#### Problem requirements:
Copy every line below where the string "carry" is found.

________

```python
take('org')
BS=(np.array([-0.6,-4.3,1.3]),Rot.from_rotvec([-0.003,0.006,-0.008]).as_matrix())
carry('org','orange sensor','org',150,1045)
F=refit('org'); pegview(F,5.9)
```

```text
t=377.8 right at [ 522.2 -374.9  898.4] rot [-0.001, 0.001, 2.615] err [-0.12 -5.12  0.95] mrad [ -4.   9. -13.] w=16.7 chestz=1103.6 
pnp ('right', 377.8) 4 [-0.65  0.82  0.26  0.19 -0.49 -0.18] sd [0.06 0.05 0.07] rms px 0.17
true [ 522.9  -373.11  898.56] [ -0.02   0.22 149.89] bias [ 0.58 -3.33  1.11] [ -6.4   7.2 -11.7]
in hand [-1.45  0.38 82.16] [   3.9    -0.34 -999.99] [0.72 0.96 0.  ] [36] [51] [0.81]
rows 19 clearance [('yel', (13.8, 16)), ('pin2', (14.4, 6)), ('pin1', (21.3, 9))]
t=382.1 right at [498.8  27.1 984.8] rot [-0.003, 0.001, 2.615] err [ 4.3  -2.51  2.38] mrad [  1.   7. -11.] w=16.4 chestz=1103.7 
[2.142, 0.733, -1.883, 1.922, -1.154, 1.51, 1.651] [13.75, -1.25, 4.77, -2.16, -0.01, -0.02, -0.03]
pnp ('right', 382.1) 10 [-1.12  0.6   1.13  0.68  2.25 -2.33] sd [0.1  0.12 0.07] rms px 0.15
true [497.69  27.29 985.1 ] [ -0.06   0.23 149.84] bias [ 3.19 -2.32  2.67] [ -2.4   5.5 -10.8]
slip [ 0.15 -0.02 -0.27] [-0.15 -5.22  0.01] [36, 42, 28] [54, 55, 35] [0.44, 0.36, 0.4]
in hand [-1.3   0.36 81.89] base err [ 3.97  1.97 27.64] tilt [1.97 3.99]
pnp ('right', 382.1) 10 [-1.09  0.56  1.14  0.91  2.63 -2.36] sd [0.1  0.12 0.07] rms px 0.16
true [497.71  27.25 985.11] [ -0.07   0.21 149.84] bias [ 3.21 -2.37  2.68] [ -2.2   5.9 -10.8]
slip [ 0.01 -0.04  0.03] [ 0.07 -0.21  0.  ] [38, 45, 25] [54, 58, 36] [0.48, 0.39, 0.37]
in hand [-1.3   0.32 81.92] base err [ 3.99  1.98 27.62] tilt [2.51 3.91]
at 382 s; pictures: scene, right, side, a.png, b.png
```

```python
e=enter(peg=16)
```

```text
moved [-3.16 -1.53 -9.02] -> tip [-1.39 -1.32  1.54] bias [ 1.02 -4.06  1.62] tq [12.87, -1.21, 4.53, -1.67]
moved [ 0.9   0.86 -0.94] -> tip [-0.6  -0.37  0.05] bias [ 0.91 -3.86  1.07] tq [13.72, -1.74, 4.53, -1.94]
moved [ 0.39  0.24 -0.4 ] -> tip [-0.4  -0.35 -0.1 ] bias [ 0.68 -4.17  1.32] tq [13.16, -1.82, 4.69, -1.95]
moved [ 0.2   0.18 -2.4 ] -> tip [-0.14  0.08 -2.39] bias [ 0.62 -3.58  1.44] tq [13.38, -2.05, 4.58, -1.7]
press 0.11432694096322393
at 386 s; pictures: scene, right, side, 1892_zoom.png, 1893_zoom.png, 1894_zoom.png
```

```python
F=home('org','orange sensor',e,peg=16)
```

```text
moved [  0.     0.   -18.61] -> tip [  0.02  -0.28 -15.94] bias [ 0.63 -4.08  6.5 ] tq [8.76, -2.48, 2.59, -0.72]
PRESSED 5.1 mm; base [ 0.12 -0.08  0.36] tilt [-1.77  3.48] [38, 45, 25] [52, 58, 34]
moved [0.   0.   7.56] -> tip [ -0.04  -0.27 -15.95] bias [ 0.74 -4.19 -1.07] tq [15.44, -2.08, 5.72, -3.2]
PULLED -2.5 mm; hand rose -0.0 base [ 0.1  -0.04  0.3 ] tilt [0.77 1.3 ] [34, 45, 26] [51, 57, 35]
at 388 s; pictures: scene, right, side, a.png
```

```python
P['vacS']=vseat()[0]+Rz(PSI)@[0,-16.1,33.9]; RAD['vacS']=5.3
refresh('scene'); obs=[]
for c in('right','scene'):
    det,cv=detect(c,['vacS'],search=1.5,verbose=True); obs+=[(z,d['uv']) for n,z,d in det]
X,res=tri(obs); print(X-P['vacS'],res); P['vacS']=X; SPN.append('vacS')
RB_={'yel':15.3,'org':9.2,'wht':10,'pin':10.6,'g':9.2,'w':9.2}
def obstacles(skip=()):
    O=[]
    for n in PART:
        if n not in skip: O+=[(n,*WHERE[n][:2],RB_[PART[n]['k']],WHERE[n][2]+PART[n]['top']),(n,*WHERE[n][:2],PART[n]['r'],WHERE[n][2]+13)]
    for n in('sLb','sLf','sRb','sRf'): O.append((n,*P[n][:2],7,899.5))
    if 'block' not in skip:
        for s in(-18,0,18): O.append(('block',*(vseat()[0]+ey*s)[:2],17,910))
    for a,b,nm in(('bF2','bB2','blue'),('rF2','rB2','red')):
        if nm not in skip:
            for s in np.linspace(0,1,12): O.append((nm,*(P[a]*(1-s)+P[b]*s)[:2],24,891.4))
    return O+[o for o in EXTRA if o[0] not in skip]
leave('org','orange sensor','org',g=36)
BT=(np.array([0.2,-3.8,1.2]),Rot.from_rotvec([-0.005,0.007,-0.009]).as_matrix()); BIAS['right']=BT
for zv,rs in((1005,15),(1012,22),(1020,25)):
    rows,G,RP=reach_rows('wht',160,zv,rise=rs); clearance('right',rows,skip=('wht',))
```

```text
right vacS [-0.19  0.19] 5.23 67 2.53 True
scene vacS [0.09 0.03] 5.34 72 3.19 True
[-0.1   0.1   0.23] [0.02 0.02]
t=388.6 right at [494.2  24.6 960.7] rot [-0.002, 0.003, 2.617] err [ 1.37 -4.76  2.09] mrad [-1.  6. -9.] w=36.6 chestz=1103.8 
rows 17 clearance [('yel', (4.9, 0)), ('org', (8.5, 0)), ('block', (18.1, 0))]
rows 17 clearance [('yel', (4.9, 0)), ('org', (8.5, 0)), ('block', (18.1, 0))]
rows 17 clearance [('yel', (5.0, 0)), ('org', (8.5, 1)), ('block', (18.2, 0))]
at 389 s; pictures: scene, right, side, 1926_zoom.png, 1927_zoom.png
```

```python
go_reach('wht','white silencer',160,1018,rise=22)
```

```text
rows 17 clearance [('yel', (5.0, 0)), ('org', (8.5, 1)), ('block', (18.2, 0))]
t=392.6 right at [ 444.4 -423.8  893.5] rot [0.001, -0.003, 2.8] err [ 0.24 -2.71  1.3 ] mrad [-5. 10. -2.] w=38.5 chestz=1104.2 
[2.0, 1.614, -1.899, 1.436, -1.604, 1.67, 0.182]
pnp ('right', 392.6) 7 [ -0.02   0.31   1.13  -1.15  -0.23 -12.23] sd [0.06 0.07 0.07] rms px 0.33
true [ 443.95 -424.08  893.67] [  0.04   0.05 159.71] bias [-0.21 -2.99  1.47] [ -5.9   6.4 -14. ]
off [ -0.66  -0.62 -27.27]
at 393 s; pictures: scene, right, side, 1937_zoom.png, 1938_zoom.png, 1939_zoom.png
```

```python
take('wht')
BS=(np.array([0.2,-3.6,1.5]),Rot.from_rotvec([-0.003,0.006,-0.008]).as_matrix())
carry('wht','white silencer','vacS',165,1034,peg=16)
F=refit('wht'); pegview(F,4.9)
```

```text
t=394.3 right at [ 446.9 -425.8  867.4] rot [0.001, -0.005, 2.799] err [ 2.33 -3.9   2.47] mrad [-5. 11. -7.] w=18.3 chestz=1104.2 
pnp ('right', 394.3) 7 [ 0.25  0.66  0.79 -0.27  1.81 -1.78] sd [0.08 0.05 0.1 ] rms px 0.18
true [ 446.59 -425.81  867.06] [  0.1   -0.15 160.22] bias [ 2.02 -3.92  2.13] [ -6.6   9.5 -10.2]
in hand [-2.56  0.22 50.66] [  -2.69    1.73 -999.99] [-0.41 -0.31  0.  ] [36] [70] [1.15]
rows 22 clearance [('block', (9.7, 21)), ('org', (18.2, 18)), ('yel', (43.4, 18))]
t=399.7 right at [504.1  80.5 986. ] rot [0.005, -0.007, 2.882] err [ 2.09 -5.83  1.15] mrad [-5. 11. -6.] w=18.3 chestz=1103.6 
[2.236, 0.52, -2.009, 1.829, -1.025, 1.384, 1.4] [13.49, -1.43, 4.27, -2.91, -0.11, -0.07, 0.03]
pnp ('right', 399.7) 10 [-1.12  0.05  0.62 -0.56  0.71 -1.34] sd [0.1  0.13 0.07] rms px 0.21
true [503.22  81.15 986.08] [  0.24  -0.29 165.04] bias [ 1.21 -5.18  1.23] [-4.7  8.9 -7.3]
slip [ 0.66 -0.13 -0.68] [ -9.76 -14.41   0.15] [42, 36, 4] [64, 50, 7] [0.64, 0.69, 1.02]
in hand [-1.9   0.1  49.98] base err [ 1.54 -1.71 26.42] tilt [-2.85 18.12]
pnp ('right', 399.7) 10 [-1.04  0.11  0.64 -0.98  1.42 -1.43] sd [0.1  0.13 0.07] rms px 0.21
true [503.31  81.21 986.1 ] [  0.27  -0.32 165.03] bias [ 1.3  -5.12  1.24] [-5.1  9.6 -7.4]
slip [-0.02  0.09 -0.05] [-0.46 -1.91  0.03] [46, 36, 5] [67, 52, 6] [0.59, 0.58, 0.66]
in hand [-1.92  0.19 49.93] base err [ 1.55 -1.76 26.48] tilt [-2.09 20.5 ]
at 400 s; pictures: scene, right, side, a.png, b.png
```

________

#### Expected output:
carry('org','orange sensor','org',150,1045)
carry('wht','white silencer','vacS',165,1034,peg=16)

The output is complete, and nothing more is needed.